Pastrache held up one hand to her maximum reach. She then fidgeted in her seat in an awkward angle, so she could raise her beautiful leg at maximum reach. Palm to sole, do the math.

“Just add one more of my leg to the measurement and that’s how long his nose is.”

“........ Liar. You made that up.”

“SAYS THE WOMAN WHO PULLED OUT A DIAGRAM OF A RIDICULOUS LOOKING DIAMOND TOP!”

“THIS, IS THE REAL DEAL! I SAW THIS CREATURE WITH MY OWN EYES! IT FELL IN MY GRANDFATHER’S VEGETABLE PATCH AND IT WAS ALL SMASHED UP AND SH*T WITH HOLES AND MUD!”
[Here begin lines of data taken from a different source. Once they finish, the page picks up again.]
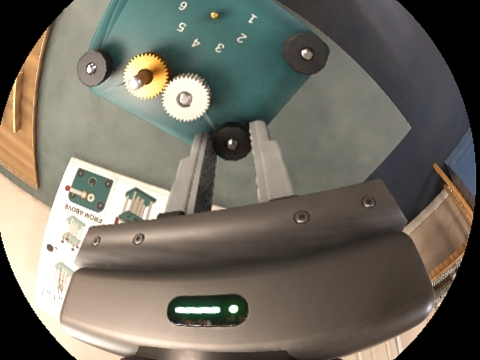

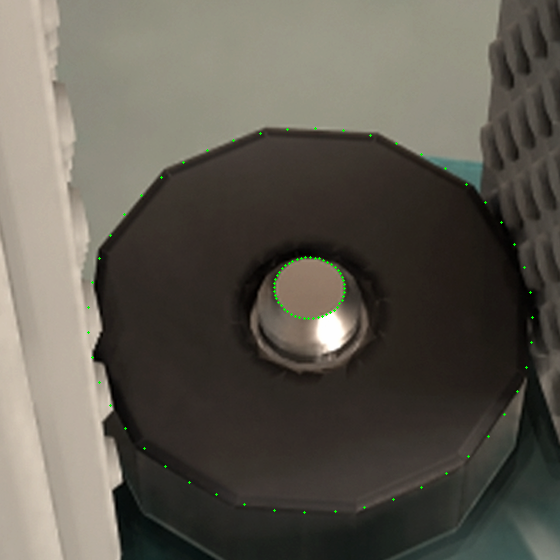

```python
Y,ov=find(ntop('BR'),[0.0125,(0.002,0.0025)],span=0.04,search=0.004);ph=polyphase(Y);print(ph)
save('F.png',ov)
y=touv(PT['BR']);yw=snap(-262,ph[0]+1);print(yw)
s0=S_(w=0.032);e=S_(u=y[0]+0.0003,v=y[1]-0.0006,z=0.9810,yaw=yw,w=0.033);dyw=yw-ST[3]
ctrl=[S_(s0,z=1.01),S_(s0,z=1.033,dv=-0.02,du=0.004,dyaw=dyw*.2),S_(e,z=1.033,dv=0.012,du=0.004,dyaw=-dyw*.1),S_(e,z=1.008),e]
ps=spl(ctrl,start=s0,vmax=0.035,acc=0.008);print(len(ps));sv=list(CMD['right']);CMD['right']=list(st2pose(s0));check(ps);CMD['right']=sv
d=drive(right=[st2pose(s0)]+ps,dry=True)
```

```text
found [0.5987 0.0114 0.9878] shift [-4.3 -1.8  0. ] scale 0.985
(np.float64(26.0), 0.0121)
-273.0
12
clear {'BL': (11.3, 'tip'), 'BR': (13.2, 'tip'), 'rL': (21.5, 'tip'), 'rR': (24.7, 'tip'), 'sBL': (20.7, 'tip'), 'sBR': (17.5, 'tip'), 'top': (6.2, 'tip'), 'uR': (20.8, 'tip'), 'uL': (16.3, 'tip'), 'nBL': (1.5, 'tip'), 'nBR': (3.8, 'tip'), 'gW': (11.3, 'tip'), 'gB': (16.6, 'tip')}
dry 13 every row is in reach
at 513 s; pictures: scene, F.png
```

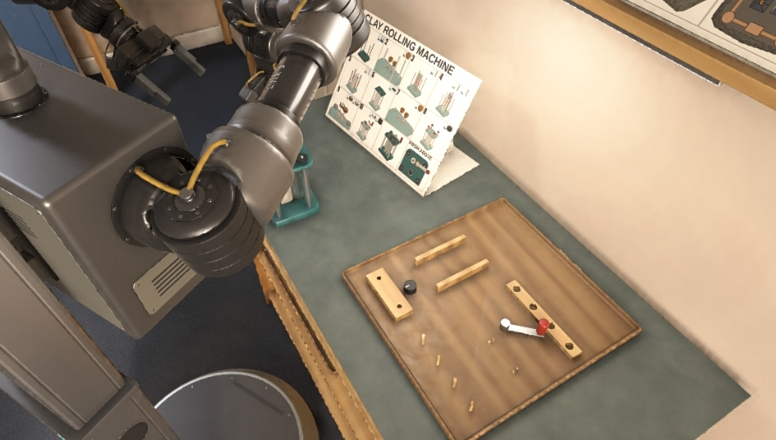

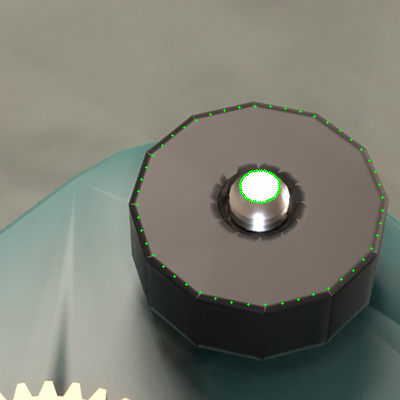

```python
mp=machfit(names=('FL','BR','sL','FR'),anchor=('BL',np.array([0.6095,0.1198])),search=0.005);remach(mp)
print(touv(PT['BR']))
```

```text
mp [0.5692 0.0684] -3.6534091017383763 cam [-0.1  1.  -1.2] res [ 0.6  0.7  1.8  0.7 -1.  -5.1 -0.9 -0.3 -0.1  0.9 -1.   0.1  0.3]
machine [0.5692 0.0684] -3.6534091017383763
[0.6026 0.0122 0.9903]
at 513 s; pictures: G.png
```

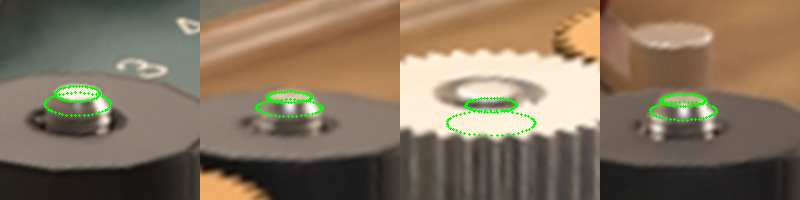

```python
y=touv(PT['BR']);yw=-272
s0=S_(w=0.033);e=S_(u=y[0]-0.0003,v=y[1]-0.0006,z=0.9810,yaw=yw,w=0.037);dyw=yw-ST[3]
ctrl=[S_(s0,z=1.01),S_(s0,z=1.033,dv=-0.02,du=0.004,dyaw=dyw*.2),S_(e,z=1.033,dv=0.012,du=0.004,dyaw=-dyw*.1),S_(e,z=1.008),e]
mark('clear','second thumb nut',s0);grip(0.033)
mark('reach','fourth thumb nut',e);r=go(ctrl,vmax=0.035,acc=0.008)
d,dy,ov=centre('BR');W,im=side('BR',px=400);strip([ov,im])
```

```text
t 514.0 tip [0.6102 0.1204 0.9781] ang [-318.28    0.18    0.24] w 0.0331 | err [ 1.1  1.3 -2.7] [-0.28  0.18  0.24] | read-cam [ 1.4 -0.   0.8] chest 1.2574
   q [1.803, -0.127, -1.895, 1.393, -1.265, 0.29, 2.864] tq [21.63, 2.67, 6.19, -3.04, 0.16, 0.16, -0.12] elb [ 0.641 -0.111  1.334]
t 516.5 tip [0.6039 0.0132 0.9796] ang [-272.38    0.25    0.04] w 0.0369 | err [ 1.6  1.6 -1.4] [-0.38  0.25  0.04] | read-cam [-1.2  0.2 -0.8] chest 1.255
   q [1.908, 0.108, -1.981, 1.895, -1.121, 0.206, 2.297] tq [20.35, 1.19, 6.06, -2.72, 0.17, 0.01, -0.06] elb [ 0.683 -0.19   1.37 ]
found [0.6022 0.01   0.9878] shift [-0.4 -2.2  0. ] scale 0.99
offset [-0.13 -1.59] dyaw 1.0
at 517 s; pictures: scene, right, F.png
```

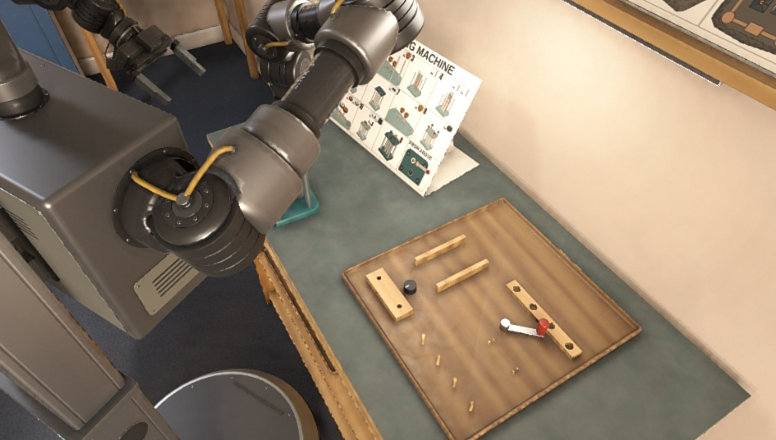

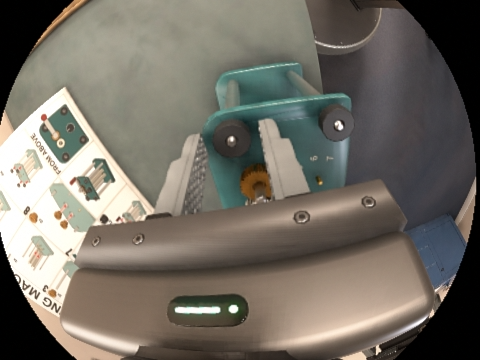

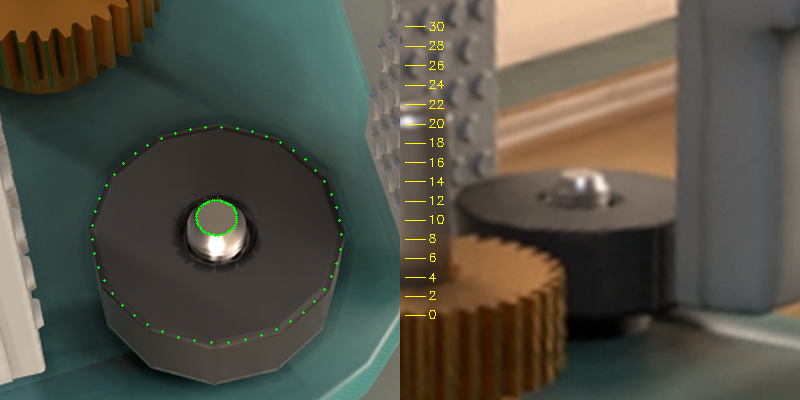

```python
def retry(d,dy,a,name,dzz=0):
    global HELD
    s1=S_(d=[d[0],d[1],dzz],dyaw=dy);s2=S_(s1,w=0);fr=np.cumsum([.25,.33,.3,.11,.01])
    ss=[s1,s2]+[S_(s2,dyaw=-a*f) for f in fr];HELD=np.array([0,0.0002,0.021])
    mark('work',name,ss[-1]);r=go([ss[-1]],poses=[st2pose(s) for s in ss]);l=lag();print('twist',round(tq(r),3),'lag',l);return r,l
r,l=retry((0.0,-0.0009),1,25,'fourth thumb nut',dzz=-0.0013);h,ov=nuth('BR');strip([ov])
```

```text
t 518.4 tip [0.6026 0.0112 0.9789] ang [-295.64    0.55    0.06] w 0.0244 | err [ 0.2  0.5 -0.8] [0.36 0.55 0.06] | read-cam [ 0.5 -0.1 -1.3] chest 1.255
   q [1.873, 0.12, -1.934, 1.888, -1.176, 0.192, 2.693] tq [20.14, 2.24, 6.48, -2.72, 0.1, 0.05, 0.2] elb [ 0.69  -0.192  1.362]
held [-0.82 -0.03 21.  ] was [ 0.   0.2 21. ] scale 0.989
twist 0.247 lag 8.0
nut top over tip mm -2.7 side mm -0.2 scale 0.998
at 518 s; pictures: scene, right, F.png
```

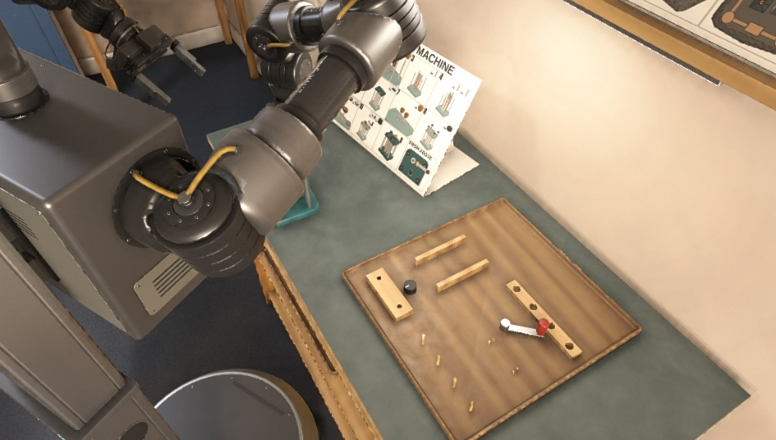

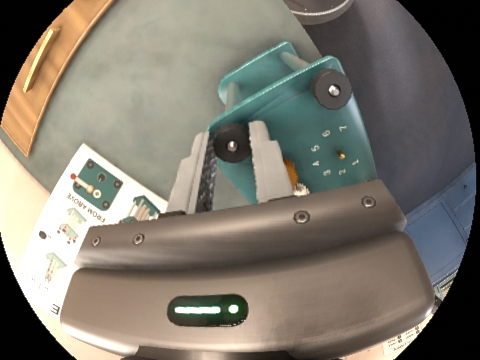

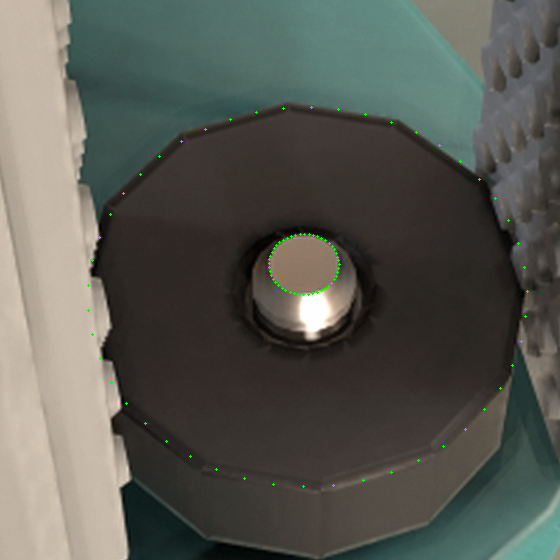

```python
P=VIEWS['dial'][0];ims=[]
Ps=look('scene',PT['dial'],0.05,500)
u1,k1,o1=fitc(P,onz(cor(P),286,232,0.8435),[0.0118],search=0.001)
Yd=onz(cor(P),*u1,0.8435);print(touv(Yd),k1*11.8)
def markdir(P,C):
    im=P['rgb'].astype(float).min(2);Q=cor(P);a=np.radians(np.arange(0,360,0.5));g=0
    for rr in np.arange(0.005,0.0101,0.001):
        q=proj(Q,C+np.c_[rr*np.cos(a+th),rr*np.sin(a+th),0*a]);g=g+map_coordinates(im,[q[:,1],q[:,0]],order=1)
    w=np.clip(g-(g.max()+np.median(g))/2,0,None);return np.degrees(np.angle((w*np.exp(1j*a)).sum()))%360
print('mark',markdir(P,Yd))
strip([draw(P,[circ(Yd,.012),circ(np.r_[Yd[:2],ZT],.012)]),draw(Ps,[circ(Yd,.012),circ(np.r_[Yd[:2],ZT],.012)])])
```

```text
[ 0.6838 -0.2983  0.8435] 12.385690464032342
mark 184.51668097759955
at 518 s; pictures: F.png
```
“OH YEAH! WELL HOW COME NO ONE HAS EVER HEARD ABOUT THIS PHENOMENON IN THE PAPERS, HAH!?”

“BECAUSE GRANDPAPPY BRONZEKILT REALIZED THE MUD FROM THE TANK WAS RICH WITH NEWFOUND NUTRIENTS, AND KEPT IT SECRET SO HE COULD WIN THE VEGETABLE GROWING COMPETITION!”

“THEN WHAT HAPPENED!?”

“THANKS TO THE MUD FROM THE TRANSMIGRATED CREATURE, HE WON THE GRAND PRIZE! 10 YEARS IN A ROW! IT PAID OFF HIS MORTGAGE, GRANDMAMMY CAME BACK TO HIM, AND HE FINALLY ENTERED RETIREMENT AT THE AGE OF 120!”

“WHY ARE WE YELLING OVER SOMETHING SO STUPID!?”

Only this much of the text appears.